Background: Malignant mesothelioma (MM) is an exceedingly rare tumor with poor prognosis due to the limited availability of effective treatment. Immunotherapy has emerged as a novel treatment approach for MM, but less than 40% of the patients benefit from it. Thus, it is necessary to identify accurate and effective biomarkers that can predict the overall survival (OS) and immunotherapy efficacy for MM.

Methods: DNA sequencing was used to identify the genomic landscape based on the data from 86 Chinese patients. T cell receptor (TCR) sequencing was used to characterize MM TCR repertoires of 28 patients between October 2016 and April 2023.

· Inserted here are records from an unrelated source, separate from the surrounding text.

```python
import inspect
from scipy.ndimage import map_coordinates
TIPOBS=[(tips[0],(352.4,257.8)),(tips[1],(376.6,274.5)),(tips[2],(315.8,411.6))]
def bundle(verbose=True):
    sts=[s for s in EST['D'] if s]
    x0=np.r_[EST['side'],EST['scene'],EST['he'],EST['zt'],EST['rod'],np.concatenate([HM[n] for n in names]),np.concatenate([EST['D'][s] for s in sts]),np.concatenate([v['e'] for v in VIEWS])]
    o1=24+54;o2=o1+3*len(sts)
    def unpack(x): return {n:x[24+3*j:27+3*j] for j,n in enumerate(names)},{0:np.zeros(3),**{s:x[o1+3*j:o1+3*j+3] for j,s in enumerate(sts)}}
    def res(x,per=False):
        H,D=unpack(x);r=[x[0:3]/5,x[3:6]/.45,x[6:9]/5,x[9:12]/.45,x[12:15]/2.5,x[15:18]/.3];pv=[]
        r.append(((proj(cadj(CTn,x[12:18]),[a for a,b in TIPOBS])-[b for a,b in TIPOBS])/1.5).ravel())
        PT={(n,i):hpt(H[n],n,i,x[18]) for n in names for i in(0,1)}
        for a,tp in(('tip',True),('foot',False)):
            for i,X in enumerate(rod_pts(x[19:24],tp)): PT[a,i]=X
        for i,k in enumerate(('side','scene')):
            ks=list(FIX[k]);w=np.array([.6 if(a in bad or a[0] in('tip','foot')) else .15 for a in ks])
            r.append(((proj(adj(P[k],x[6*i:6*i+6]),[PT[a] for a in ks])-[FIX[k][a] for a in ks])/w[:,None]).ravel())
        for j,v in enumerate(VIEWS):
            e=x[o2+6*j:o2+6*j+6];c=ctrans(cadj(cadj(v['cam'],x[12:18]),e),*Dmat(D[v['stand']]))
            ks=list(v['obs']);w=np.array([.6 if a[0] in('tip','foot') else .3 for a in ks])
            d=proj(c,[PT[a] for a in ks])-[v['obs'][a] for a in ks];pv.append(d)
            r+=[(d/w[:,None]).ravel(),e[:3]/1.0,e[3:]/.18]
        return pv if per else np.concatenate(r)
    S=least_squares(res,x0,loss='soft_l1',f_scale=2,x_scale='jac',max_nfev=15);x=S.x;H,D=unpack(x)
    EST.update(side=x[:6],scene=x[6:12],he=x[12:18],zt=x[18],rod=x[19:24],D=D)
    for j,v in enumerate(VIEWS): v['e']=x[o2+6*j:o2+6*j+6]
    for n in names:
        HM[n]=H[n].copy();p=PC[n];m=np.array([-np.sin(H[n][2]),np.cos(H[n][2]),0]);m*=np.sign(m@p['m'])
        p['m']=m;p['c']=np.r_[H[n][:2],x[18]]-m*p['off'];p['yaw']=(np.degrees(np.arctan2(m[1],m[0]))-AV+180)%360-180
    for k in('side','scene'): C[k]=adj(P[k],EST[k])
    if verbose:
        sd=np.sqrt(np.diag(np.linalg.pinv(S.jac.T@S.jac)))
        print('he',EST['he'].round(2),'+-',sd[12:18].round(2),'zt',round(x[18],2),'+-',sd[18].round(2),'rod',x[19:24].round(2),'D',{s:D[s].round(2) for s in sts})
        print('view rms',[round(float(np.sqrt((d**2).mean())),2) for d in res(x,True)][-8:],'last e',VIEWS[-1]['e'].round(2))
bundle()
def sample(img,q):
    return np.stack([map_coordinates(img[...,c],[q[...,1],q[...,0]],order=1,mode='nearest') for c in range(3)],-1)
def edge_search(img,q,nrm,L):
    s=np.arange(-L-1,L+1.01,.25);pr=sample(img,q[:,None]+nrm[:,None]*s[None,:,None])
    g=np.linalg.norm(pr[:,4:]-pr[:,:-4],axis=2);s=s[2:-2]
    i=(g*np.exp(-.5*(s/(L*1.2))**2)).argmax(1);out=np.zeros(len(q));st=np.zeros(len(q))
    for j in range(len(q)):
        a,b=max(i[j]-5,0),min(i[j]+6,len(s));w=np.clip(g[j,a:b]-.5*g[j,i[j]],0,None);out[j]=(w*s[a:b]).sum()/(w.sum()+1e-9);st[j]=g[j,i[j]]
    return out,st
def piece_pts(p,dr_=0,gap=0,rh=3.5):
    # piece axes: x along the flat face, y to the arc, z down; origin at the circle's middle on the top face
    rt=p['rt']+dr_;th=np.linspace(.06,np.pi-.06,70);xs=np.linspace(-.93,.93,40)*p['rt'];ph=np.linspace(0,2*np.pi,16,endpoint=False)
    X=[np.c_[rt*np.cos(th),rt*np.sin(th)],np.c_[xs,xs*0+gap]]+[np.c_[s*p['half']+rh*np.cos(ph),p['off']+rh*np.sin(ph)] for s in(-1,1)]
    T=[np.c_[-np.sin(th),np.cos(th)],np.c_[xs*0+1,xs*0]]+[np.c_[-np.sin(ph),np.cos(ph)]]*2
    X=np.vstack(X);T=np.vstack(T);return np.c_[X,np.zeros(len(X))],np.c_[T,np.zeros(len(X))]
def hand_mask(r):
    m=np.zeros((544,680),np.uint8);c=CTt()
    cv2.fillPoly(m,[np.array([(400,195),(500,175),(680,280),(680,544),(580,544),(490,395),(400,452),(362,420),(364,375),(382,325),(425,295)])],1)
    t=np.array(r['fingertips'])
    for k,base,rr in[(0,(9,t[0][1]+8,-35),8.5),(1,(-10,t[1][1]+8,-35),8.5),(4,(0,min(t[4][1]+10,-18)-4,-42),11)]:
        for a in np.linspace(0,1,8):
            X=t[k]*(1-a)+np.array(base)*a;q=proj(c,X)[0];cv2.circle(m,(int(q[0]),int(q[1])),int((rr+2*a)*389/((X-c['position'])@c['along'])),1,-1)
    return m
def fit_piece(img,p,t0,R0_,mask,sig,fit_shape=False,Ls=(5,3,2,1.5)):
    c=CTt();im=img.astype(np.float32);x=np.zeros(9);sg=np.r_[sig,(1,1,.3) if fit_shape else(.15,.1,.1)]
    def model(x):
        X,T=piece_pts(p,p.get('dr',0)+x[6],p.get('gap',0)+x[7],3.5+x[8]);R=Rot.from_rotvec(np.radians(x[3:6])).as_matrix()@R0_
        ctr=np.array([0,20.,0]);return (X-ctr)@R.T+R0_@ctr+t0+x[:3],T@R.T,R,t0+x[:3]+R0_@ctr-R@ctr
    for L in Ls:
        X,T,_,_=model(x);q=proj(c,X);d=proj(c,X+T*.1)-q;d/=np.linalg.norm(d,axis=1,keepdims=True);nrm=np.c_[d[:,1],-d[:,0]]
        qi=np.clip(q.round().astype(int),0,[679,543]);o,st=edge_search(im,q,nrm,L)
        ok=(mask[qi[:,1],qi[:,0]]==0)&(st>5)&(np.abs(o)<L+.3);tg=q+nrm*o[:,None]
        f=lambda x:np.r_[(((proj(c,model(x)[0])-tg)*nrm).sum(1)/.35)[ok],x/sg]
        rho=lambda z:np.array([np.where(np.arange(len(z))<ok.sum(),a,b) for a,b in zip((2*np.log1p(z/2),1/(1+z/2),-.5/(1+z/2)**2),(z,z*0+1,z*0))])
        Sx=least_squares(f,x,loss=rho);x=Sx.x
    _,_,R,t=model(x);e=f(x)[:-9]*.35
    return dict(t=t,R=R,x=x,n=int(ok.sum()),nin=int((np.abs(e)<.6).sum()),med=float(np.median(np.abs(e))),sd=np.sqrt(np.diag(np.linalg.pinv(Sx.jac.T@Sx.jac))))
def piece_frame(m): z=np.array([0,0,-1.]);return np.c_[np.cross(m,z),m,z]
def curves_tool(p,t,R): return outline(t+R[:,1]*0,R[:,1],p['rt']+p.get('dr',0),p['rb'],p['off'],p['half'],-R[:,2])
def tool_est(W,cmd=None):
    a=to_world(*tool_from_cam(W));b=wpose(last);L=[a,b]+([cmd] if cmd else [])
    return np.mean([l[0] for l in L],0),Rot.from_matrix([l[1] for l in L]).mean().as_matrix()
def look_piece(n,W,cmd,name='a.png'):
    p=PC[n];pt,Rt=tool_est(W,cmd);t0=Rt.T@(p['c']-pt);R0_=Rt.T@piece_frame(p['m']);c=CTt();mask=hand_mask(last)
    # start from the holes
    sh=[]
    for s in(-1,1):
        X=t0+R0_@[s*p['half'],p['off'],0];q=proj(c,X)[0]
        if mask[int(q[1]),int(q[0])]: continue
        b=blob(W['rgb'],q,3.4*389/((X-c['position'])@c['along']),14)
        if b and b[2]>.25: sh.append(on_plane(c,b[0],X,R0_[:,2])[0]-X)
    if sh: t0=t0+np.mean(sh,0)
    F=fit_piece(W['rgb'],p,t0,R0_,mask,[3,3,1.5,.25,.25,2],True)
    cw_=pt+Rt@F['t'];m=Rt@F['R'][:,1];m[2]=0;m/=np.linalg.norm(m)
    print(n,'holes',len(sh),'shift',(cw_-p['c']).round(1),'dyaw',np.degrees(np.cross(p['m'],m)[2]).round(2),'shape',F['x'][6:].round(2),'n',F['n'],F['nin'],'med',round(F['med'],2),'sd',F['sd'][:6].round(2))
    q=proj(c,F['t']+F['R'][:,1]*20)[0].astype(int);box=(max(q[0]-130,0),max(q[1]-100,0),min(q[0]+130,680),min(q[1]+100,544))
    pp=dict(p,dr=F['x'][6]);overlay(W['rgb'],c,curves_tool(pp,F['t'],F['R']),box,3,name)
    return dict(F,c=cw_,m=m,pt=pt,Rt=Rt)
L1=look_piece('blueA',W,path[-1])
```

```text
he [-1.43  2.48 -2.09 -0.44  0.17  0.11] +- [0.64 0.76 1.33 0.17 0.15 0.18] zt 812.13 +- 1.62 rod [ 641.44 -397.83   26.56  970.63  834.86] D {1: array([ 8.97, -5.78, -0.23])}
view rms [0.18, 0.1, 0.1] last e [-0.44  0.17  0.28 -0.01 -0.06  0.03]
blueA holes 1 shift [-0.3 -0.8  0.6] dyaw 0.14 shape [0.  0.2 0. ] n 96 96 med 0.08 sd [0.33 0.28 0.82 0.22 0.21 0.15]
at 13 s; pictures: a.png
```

Results: Patients with TP53, NF2, or CDKN2A variants at the genomic level, as well as those exhibiting lower Shannon index (<6.637), lower evenness (<0.028), or higher clonality (≥0.194) according to baseline tumor tissue TCR indexes, demonstrated poorer OS. Furthermore, patients with TP53, CDKN2A, or CDKN2B variants and those with a lower evenness (<0.030) in baseline tumor tissue showed worse immunotherapy efficacy. The present study is the first to identify five special TCR Vβ-Jβ rearrangements associated with MM immunotherapy efficacy.

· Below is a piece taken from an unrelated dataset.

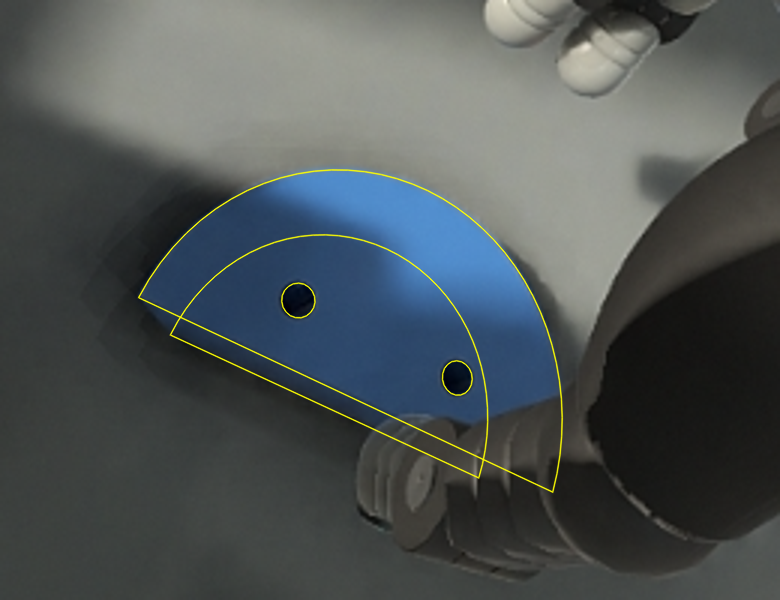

Conclusions: The present study reported the largest-scale genomic landscape and TCR repertoire of MM in Chinese patients and identified genomic and TCR biomarkers for the prognosis and immunotherapy efficacy in MM. The study results might provide new insights for prospective MM trials using specific genes, TCR indexes, and TCR clones as biomarkers and offer a reference for future antitumor drugs based on TCR-specific clones.

与恶性间皮瘤存活率相关的基因组和 T 细胞群生物标志物。
背景:恶性间皮瘤(MM)是一种极为罕见的肿瘤,由于有效治疗手段有限,其预后较差。免疫疗法已成为治疗恶性间皮瘤的一种新方法,但只有不到 40% 的患者从中获益。因此,有必要找出准确有效的生物标志物,以预测MM的总生存率(OS)和免疫疗法的疗效:方法:根据86名中国患者的数据,采用DNA测序来确定基因组图谱。T细胞受体(TCR)测序用于描述2016年10月至2023年4月期间28名患者的MM TCR基因组特征:结果:在基因组水平上存在TP53、NF2或CDKN2A变异的患者,以及表现出较低香农指数的患者(结论:这些患者的基因组水平较低:本研究报告了中国MM患者最大规模的基因组图谱和TCR谱系,并确定了影响MM预后和免疫治疗疗效的基因组和TCR生物标志物。研究结果可能为使用特定基因、TCR指数和TCR克隆作为生物标志物的前瞻性MM试验提供新的见解,并为未来基于TCR特异性克隆的抗肿瘤药物提供参考。
本文章由计算机程序翻译,如有差异,请以英文原文为准。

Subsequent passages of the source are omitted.